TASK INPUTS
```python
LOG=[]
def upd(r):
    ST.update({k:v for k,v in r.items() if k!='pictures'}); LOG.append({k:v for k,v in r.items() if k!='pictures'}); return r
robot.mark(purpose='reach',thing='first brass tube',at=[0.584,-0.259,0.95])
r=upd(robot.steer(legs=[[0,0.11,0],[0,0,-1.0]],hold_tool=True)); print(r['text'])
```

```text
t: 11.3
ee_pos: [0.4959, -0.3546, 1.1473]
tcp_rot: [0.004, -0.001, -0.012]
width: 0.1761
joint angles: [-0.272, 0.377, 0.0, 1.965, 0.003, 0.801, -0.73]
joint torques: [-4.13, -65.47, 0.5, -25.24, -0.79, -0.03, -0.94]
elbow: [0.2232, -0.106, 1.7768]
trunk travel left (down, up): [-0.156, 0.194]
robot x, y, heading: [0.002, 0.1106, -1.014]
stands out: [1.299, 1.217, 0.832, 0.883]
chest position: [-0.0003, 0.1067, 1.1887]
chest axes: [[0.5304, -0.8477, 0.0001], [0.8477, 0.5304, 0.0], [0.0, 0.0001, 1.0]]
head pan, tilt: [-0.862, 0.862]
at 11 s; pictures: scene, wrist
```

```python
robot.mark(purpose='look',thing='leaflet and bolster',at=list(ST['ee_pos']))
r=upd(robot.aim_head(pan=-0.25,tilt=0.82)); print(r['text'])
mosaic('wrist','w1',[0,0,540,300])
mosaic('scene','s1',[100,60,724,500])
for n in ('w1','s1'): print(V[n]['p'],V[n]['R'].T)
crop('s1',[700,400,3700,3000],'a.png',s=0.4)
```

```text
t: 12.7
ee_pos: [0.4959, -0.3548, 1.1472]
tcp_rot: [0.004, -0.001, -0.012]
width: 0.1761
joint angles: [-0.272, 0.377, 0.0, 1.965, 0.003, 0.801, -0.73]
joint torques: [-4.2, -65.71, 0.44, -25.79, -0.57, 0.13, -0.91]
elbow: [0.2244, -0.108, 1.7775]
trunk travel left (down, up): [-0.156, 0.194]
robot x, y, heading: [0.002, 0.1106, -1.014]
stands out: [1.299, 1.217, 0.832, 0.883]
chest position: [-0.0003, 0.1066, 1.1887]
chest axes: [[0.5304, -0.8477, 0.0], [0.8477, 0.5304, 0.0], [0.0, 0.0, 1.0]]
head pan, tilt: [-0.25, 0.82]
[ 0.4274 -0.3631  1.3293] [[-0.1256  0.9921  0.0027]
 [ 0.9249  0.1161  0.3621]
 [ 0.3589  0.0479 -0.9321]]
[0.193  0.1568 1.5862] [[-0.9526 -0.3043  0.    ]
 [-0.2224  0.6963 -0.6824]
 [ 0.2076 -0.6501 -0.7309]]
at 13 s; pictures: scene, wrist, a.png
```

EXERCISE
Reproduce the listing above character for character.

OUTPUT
```python
LOG=[]
def upd(r):
    ST.update({k:v for k,v in r.items() if k!='pictures'}); LOG.append({k:v for k,v in r.items() if k!='pictures'}); return r
robot.mark(purpose='reach',thing='first brass tube',at=[0.584,-0.259,0.95])
r=upd(robot.steer(legs=[[0,0.11,0],[0,0,-1.0]],hold_tool=True)); print(r['text'])
```

```text
t: 11.3
ee_pos: [0.4959, -0.3546, 1.1473]
tcp_rot: [0.004, -0.001, -0.012]
width: 0.1761
joint angles: [-0.272, 0.377, 0.0, 1.965, 0.003, 0.801, -0.73]
joint torques: [-4.13, -65.47, 0.5, -25.24, -0.79, -0.03, -0.94]
elbow: [0.2232, -0.106, 1.7768]
trunk travel left (down, up): [-0.156, 0.194]
robot x, y, heading: [0.002, 0.1106, -1.014]
stands out: [1.299, 1.217, 0.832, 0.883]
chest position: [-0.0003, 0.1067, 1.1887]
chest axes: [[0.5304, -0.8477, 0.0001], [0.8477, 0.5304, 0.0], [0.0, 0.0001, 1.0]]
head pan, tilt: [-0.862, 0.862]
at 11 s; pictures: scene, wrist
```

```python
robot.mark(purpose='look',thing='leaflet and bolster',at=list(ST['ee_pos']))
r=upd(robot.aim_head(pan=-0.25,tilt=0.82)); print(r['text'])
mosaic('wrist','w1',[0,0,540,300])
mosaic('scene','s1',[100,60,724,500])
for n in ('w1','s1'): print(V[n]['p'],V[n]['R'].T)
crop('s1',[700,400,3700,3000],'a.png',s=0.4)
```

```text
t: 12.7
ee_pos: [0.4959, -0.3548, 1.1472]
tcp_rot: [0.004, -0.001, -0.012]
width: 0.1761
joint angles: [-0.272, 0.377, 0.0, 1.965, 0.003, 0.801, -0.73]
joint torques: [-4.2, -65.71, 0.44, -25.79, -0.57, 0.13, -0.91]
elbow: [0.2244, -0.108, 1.7775]
trunk travel left (down, up): [-0.156, 0.194]
robot x, y, heading: [0.002, 0.1106, -1.014]
stands out: [1.299, 1.217, 0.832, 0.883]
chest position: [-0.0003, 0.1066, 1.1887]
chest axes: [[0.5304, -0.8477, 0.0], [0.8477, 0.5304, 0.0], [0.0, 0.0, 1.0]]
head pan, tilt: [-0.25, 0.82]
[ 0.4274 -0.3631  1.3293] [[-0.1256  0.9921  0.0027]
 [ 0.9249  0.1161  0.3621]
 [ 0.3589  0.0479 -0.9321]]
[0.193  0.1568 1.5862] [[-0.9526 -0.3043  0.    ]
 [-0.2224  0.6963 -0.6824]
 [ 0.2076 -0.6501 -0.7309]]
at 13 s; pictures: scene, wrist, a.png
```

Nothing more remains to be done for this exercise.